• veronika-wuyts

    Member
    February 10, 2021 at 6:06 am

    for the moment, the most challenging part is when my husband feels depressed and deeply distressed because of how his life is shortend (even if like all of ALS patients, there is no end date known) and all what he will be missing when he doesn’t want to go yet. I feel powerless and would so much try to get the most out of the time we still have…

    The advantage of being a self employed business coach, is that I can make up free all the time he needs now that he can’t drive anymore. I work from home (not just now with covid) so that makes me mostly always available. I feel because of the stress very limited “bandwith” for work. Doing what I have done the last 10 years, coaching, is a relief and energygiver. Having to do new things like learning all the online stuff asks so much more energy, which I not really have now.

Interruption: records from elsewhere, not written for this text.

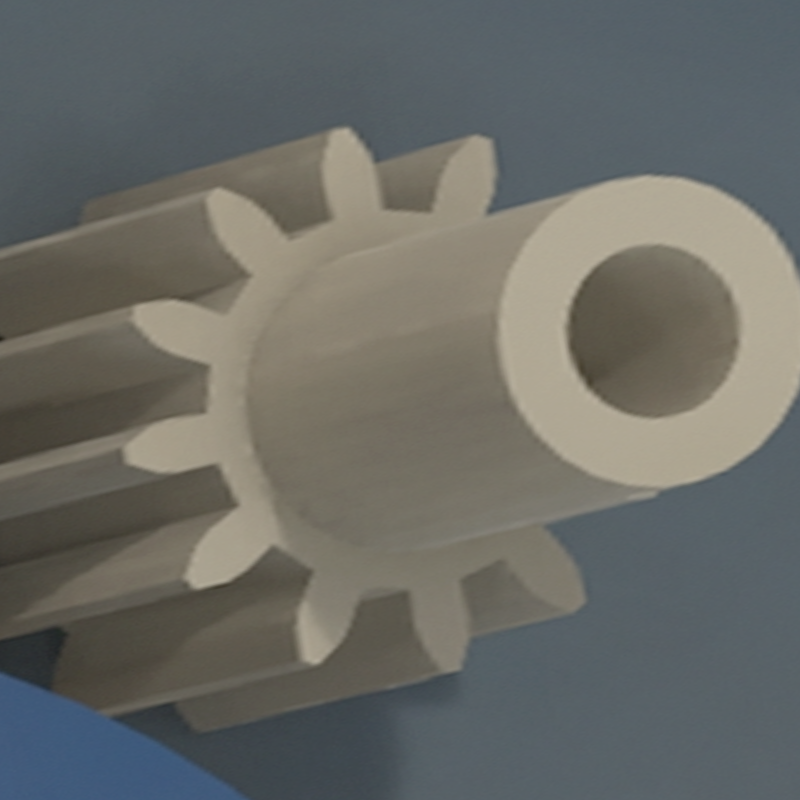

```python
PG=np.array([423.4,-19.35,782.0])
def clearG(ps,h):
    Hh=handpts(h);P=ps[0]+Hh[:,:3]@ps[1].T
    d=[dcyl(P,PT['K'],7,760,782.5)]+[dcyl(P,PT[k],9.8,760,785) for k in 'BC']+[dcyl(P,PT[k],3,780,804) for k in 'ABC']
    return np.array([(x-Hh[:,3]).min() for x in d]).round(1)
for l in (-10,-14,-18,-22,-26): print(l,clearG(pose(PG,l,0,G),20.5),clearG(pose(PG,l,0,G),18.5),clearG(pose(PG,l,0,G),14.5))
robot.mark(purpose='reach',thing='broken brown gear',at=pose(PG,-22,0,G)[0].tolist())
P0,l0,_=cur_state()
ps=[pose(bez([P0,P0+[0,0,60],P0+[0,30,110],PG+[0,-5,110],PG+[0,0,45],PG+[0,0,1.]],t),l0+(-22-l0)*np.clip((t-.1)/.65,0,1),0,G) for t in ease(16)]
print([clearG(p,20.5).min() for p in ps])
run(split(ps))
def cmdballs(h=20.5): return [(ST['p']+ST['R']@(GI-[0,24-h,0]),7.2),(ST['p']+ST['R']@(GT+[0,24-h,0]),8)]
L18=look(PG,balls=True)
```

    how do I try to help myself:

    – I try to take time out for myself when the weather is fine enough and go for a bike ride on my new e-bike, which I love

    – talk with friends who are there for me. That works best when they reach out first. I find it difficult to start first.

    – I also see a psychologist every 2 weeks.

    – monthly ostheopathy therapist or shiatsu session

    – write in my my diary

    – we already looked into all the possible help tools so we know it doesn’t stop necessarily when his bodypart stops doing what needs to be done.

    that is what I try to do now… we are almost 1 year into diagnosis and 20 months in to onset. His arms are more and more affected (right arm about useless, just the hand, but fingers also weaker every day) right arm gets worse too. Impact on eating, dressing, washing, no driving anymore, Voice gets worse…

    For the moment we still manage without extra tools or external help.

    • Amanda

      Member
      February 16, 2021 at 9:00 pm

      Veronika, you have posted such good information! It is understandable and normal for your husband to feel depressed and distressed.  I hope he is able to focus on good things most of the time.  I know that is very difficult for pALS, understandable.

      I think you are showing great strength and knowledge about how to take care of yourself and others.  I wish we all would see a professional when we have life changing stressors. I know that isn’t everyone’s go to way to deal with stress, I just believe very strongly in mental healthcare.

       

  • jenm

    Member
    February 18, 2021 at 4:02 pm

    Hi I am new here.

    My PALS is my mom. She lives alone still and my daughter and I are in the basement suite to be close and help when and however we can. I work full time and also help my grandpa who also lives alone at 95 years old.

    I find the hardest part not being able to look ahead and be as proactive as I would like to be. My mom was diagnosed in October 2019 and is in denial. she went from we are giving everything away to deciding it’s not ALS it’s lyme. Lyme isn’t as bad because it’s treatable. I see the progression and want to take action to meet the next step instead of waiting until it hits and then scrambling to find solutions. My mom however insists she is going to get better, and even tells my daughter (16) that by spring she will be walking again.

    Our house isn’t wheelchair accessible. We had a stairlift put in and she is kind of getting around a little with a walker, but I know that won’t be for much longer. As she is currently unable to step up even a few inches she is no longer able to get in and out of the house at all and we are having ramps installed. Just a stopgap though as I don’t know how we would do the lift into a chair at the top or bottom of the stairs…

    She manages all my grandpas finances and is his executor and I am afraid of what will happen to him when she can no longer manage. She is not willing to discuss any of this and I am feeling at such a loss. I understand she is losing so much and has a need to maintain what control she can but I don’t know how to cope with all this either.

    My mom can no longer cook for herself so I have been busy trying to stock her freezer with ready cooked meals. It means after working all day I have come home and spent hours cooking, trying to get ahead of the need. Even when she finally does allow home health to come in they won’t cook, only heat food up. I just wish she would let them come and start helping.  She has been falling more, and as I said I work full time, last time she was on the floor for 2 hours before I found her.

    My mental health is struggling. I am doing the best I can but it just never really feels like enough. how do you find the balance?